Reviews

The Nether (Duke of York's Theatre)

Jennifer Haley’s play has transferred to the West End from the Royal Court

Isabella Pappas and Ivanno Jeremiah in The Nether
Isabella Pappas and Ivanno Jeremiah in The Nether

© Johan Persson

Short, dense, unpleasant: American playwright Jennifer Haley‘s 75-minute imaginative construct of a collision between an extreme internet world, an adult realm where you can live a life "outside of consequence," and a police campaign against paedophilia was a great hit at the Royal Court last year. It certainly breaks new ground, so I wish I’d liked it more on its transfer to the West End.

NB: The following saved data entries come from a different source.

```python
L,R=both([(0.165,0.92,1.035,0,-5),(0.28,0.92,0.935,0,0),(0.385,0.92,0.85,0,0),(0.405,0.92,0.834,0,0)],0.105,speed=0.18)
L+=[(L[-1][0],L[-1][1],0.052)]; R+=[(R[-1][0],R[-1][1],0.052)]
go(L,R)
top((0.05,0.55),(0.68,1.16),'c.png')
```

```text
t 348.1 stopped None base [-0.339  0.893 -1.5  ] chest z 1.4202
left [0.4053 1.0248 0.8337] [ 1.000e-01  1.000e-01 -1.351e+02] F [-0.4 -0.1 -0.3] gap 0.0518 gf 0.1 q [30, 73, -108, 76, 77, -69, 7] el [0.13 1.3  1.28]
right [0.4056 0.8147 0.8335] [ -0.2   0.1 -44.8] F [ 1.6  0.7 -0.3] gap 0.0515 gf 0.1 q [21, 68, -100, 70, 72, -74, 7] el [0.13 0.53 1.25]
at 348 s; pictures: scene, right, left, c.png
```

In a drab grey interview room (enlivened with a projected torrent of surveillance images) – the real world of moral enforcement? – Amanda Hale‘s investigator Morris clashes with a seedy entrepreneur Sims (Stanley Townsend). She wants to know where his server is. A debauched science teacher, Doyle (David Calder succeeding David Beames in the role), is one of Sims’s clients in his parallel digital universe, a three-dimensional Victorian fantasy Alice-in-Wonderland world of poplar trees and "strange love."

There, another officer, Woodnut (Ivanno Jeremiah), has gone undercover and is an object of seduction for Sims’s nine-year-old daughter Iris (Isabella Pappas on press night). Calder and Townsend – the one crumpled, soiled and apologetic, the other blustery and uncompromising (they rather resemble the poster imagery of John Lithgow and Alfred Molina in the new Strange Love movie) – are another variation on the "victim" and provider syndrome.

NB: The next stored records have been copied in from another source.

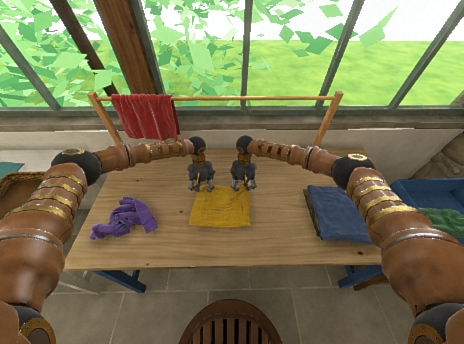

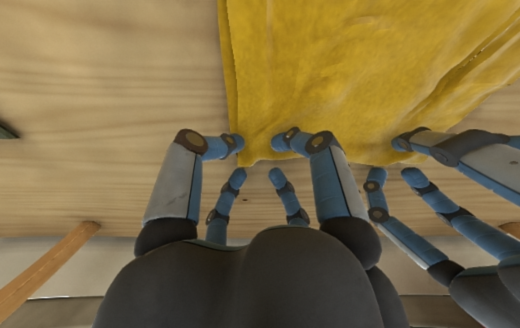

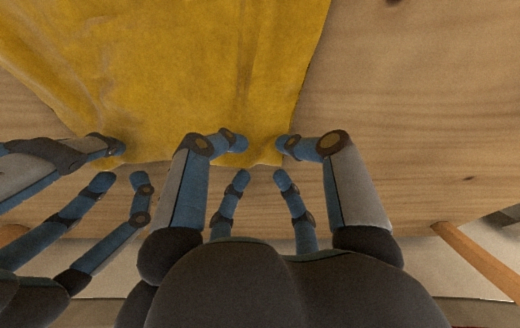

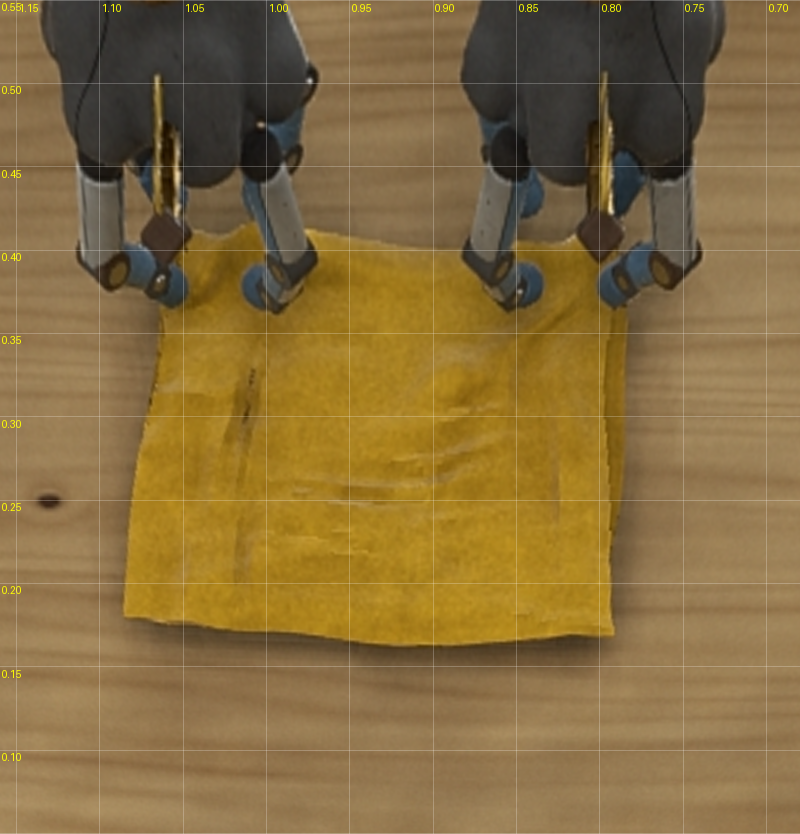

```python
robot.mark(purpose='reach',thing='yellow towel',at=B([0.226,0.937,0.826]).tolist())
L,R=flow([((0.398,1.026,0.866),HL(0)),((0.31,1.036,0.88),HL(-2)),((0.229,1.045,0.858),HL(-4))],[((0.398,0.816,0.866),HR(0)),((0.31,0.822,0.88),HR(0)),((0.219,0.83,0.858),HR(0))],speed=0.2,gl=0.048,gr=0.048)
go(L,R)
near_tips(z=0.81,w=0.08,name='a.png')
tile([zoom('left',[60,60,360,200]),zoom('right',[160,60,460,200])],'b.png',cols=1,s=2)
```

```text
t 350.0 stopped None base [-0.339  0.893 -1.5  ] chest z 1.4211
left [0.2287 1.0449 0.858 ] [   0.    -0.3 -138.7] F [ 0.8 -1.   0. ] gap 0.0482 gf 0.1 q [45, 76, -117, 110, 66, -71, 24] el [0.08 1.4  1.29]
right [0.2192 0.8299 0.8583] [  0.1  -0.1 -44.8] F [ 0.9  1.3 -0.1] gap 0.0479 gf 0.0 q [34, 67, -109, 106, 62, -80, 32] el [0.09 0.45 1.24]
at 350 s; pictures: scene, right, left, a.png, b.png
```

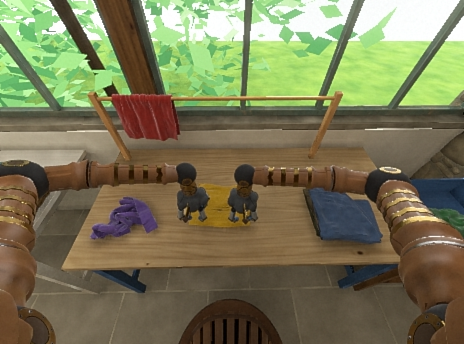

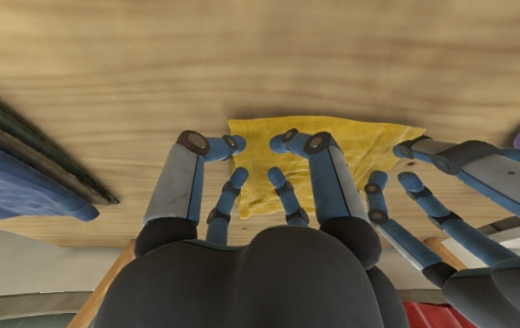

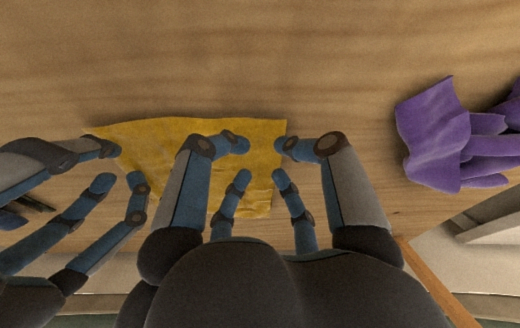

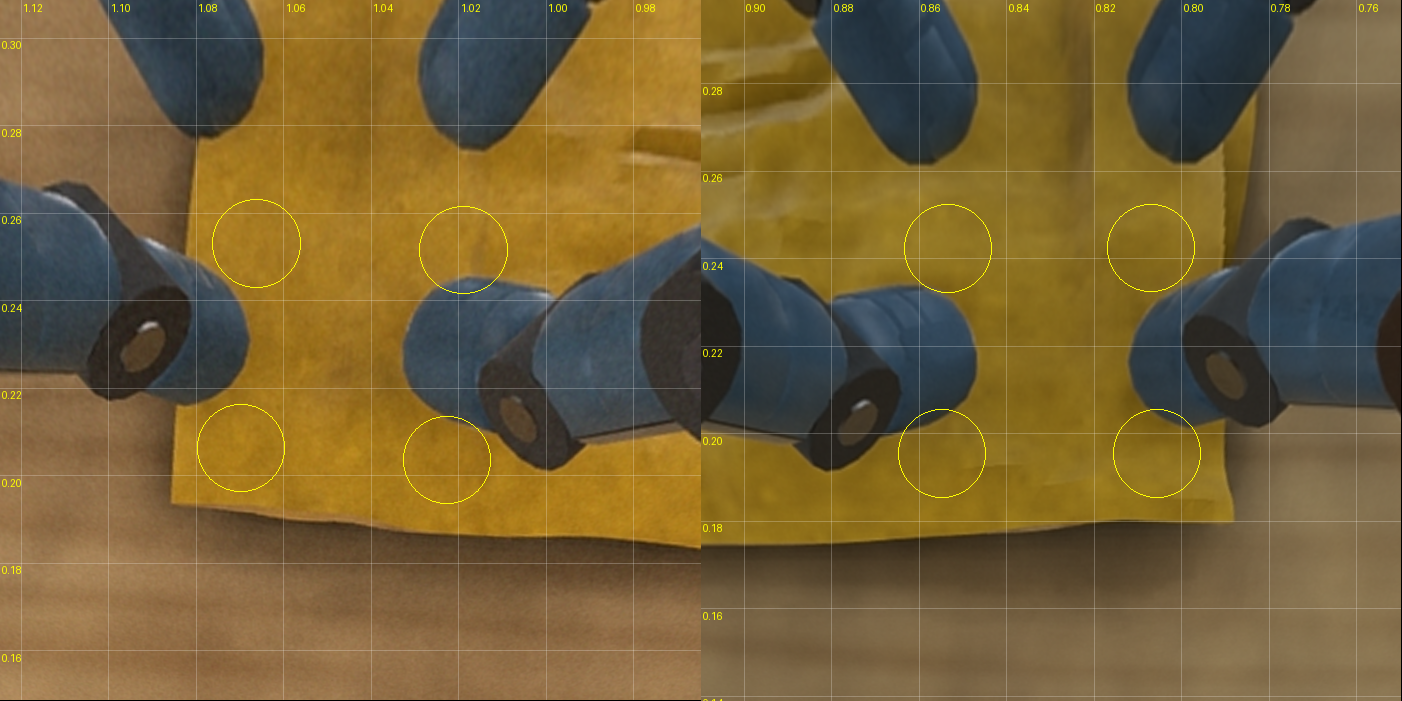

The sci-fi, cyberspace fantasy of the play obviously relates to what is happening in worlds both real and virtual. The creepiness of it all is deeply depressing, unless you really feel that these expansions of consciousness and experimentation on the web are inevitable and unavoidable.

So the play, in highlighting an ethical dilemma, and dramatising the interchange of ideas between "normal" and digital reality, is to some extent important. The next question, though, is whether or not the flagrancy of mixing new theatrical techniques of design – the set by Es Devlin and the video work of Luke Halls, lit by Paul Pyant, creating this Nether new world is simply stunning – with a moral enquiry into internet abuse, really delivers.

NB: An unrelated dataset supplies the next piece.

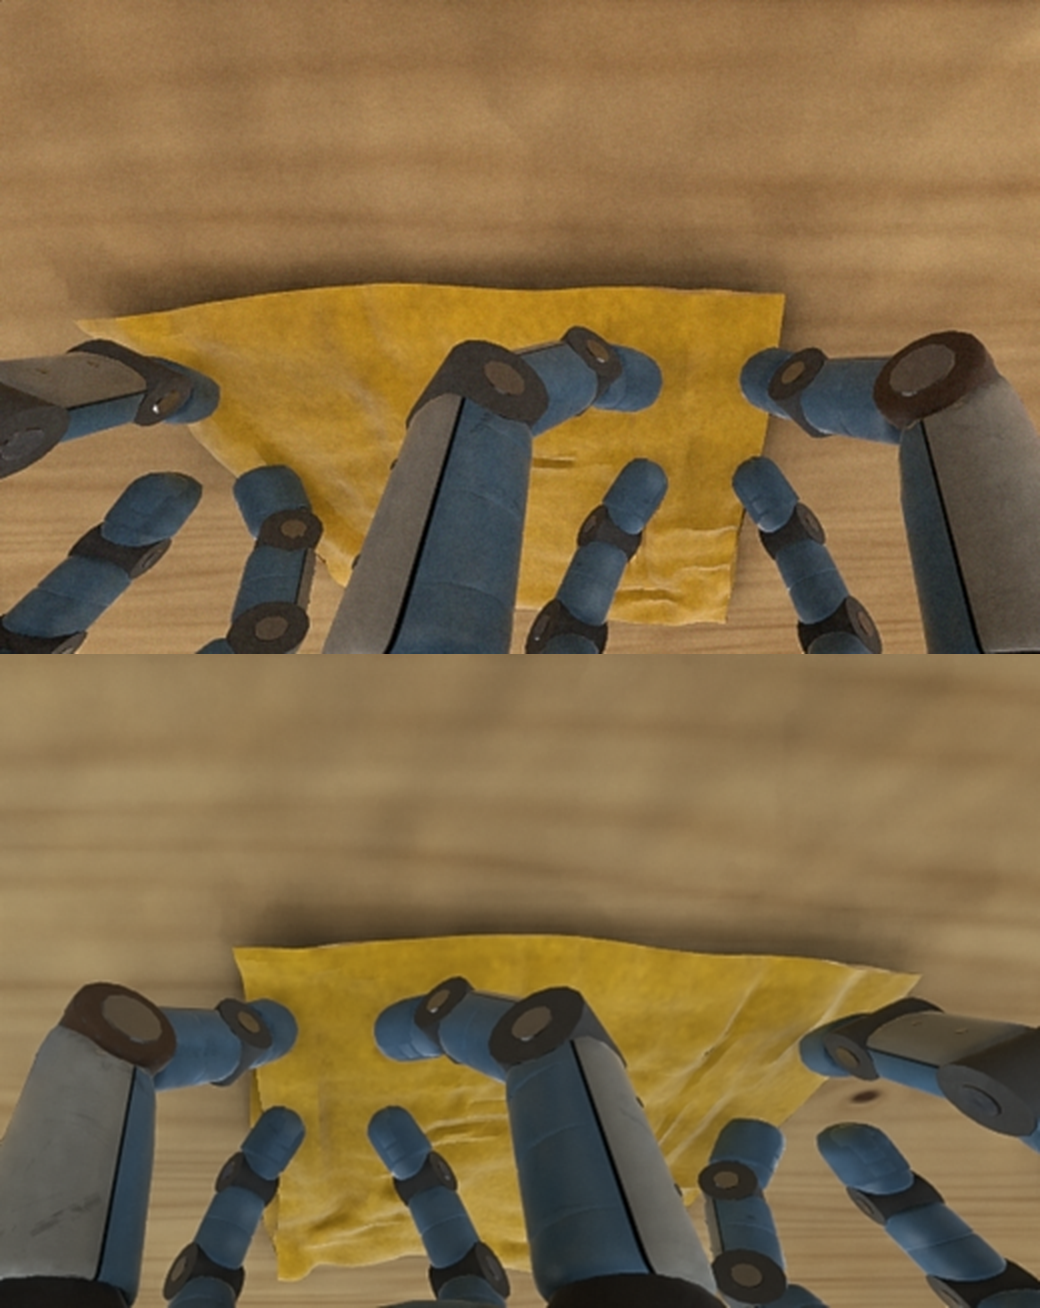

I don’t think it does, while being intrigued by the attempt. Part of this stems from a wish – surely everyone agrees with this? – to see the nightmare we’ve created for ourselves in these extreme pornographic sites and chat rooms dispersed. At the same time, we can’t go backwards. Is there a compromise way of living in amoral fantasy worlds? Woodnut is asked by his junior hostess if he’d like to start with an axe. Sims asks incredulously of his interrogator, "Don’t tell me you’ve never had sex with an elf?"

It’s funny, but it’s horrible, too… in some ways, the play is upsetting in dealing with the understanding, or justification for, perverse sexual practices; in others, it’s just plain upsetting, and not in a good way. Are the nether regions where we really want to reside? And if we don’t, how are we going to stop everyone else? And should we want to? Go figure. Go see the play. But it’s not much fun.